Auch Sebastian Kugler "spielt" fantasiereich mit dem Medium. Einige seiner Arbeiten sind eine Hommage an die griechische Insel Karpathos, seine "zweite Heimat", wie er sagt. Seine Themen: die Verschmelzung von Wasser und Himmel, der malerische Effekt, den eine bewegte Kamera erzeugt, die farbigen Lichtreflexe einer Batterie alter Weinflaschen. Eindrucksvoll in seiner meditativen Stimmung: das Bild "Schattenplatz", das einen Stuhl im Schatten eines Olivenbaums zeigt. Auf dem schwarz-weißen, mit zarter Brauntönung bearbeiteten Motiv flimmern zigtausende silbriger Blätter und lassen den Betrachter eintauchen in einen Moment der Ewigkeit.
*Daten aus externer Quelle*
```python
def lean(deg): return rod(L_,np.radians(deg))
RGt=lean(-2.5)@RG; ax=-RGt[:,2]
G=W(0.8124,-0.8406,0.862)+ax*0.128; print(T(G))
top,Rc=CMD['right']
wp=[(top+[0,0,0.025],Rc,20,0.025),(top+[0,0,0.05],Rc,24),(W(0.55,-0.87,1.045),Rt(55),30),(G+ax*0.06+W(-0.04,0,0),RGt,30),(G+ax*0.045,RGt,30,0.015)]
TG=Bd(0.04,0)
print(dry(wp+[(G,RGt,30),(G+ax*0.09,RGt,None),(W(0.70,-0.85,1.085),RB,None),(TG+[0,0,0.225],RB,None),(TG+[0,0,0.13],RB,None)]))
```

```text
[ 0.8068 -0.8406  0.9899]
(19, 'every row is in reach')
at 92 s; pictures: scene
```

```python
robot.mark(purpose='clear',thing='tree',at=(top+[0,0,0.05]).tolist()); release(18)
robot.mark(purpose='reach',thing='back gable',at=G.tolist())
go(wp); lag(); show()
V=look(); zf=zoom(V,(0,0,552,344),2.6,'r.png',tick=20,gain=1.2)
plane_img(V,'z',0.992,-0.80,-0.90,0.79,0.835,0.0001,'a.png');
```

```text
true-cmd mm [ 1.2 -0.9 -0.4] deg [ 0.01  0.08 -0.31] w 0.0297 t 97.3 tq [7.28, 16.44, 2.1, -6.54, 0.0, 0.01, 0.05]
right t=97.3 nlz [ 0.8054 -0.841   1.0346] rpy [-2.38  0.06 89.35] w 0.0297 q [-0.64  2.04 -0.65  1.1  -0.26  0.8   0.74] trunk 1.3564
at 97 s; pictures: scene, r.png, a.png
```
Gleich daneben zeigt Harald Biebel seine Vision eines bewegten Waldes. Lange Verschlusszeiten geben den Stämmen plastische und mystische Qualität. Als Farbexplosion gar erscheint das Foto einiger bunter, an der Fassade eines Hauses am Klostersee in Ebersberg montierten LED-Leuchten. An der Kamera, so erklärt der Fotograf, wurde eine lange Belichtungszeit eingestellt und während des Auslösens die Brennweite am Tele-Zoom verstellt. Die untere Hälfte entstand dann durch die Spiegelung im See. Eine experimentelle Spielerei ist auch seine Seenlandschaft mit mehreren sich überlagernden Motivebenen, auf denen wechselweise Wasserflächen, Vögel, Berge und Steine zu sehen sind.
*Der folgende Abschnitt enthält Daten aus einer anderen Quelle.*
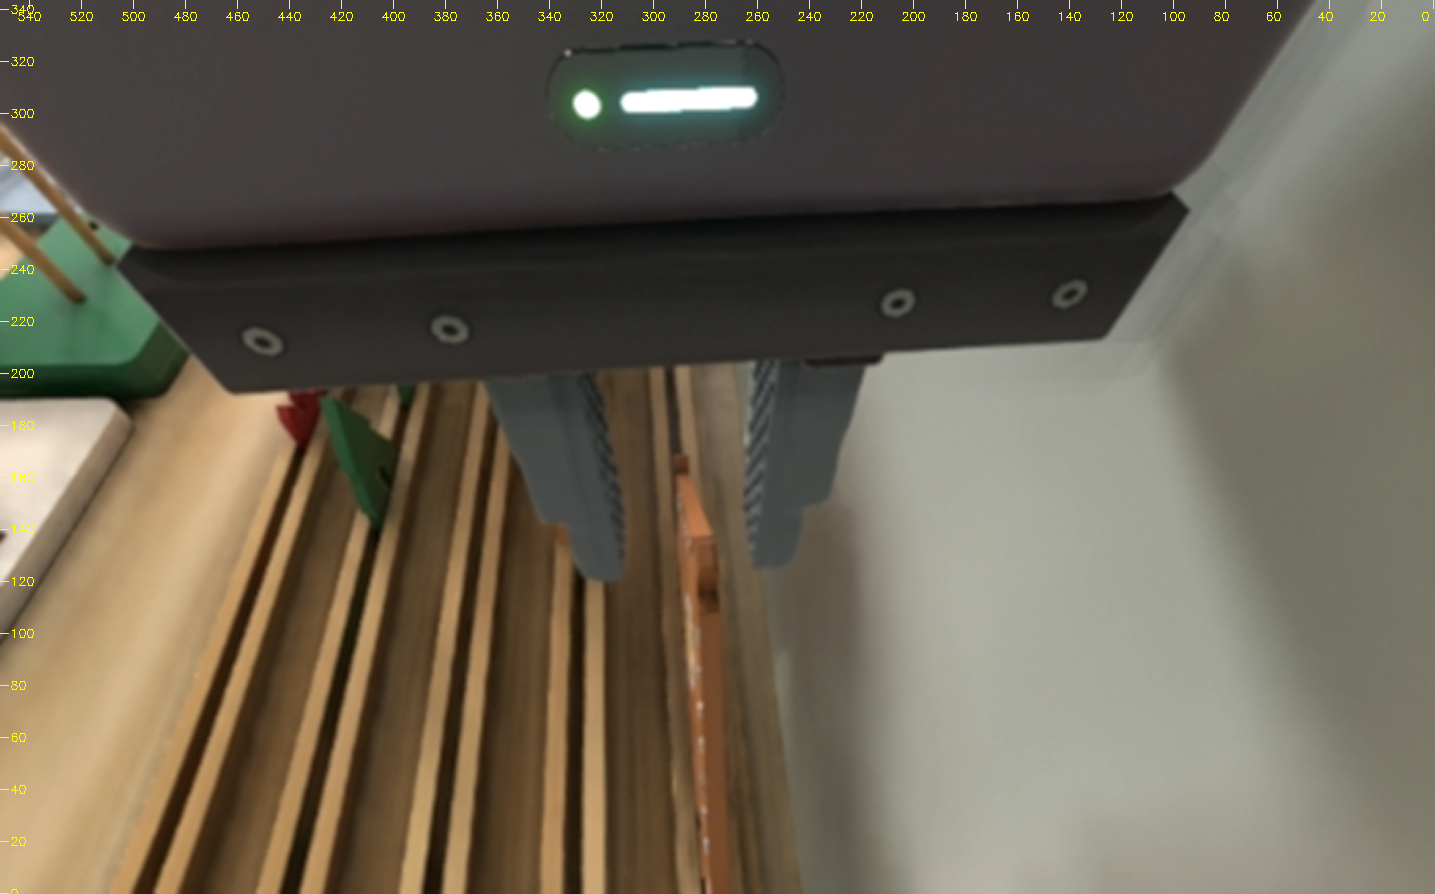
Manche der Glonner Fotografen haben sich bei dieser Ausstellung zu mehrteiligen Tableaus entschlossen: Zum Beispiel Gisela Wimmer, die "Spielräume" leuchten lässt und aus fein komponierten Blütenporträts eine "Schönheiten-Galerie" macht - ganz ohne Kamera-Tanz. Auch Jürgen Bochynek bevorzugt die Ruhe. Seine Fensterserie, aufgenommen in Carmel in Kalifornien, Graz und Venedig ist ein Fall für Detailverliebte. Die Fenster sind vergittert, der Raum dahinter gleicht liebevoll gestalteten Bühnen, angefüllt mit Korken, einem Vogelkäfig, einer Blume im Keramik-Übertopf. Zufällig entdeckt und doch wie sorgfältig inszeniert wirken die Aufnahmen.
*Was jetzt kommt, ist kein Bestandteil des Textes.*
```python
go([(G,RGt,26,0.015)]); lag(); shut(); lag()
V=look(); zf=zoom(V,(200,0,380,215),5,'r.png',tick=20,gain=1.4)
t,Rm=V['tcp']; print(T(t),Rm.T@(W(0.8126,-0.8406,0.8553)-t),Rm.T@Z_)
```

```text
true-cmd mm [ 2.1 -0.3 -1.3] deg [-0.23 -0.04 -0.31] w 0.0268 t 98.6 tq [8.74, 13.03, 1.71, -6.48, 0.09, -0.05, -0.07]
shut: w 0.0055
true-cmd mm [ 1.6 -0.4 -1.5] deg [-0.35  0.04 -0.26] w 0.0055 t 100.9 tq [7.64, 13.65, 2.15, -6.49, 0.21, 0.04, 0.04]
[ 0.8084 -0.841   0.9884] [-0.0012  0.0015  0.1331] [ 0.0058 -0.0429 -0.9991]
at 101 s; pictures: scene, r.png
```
An die Zeilen eines Gedichts von Matthias Claudius ("Der Mond ist aufgegangen") fühlt man sich bei Axel Ungers Panoramabild "Morgenlicht" erinnert. "Der Wald steht schwarz und schweiget und aus den Wiesen steiget, der weiße Nebel wunderbar. . . " Dieses Bild eines Taleinschnitts in den Bergen am frühen Morgen atmet feierliche Stille, ist ein Sehnsuchtsort im allzu bewegten Alltag.

Vernissage der Ausstellung "Spielräume" der Fotofreunde Glonn in der Galerie Klosterschule ist am Freitag, 17. April, um 19.30 Uhr. Die Ausstellung ist Samstag und Sonntag, 18. und 19. sowie 25. und 26. April, 14 bis 18 sowie 10 bis 18 Uhr, geöffnet.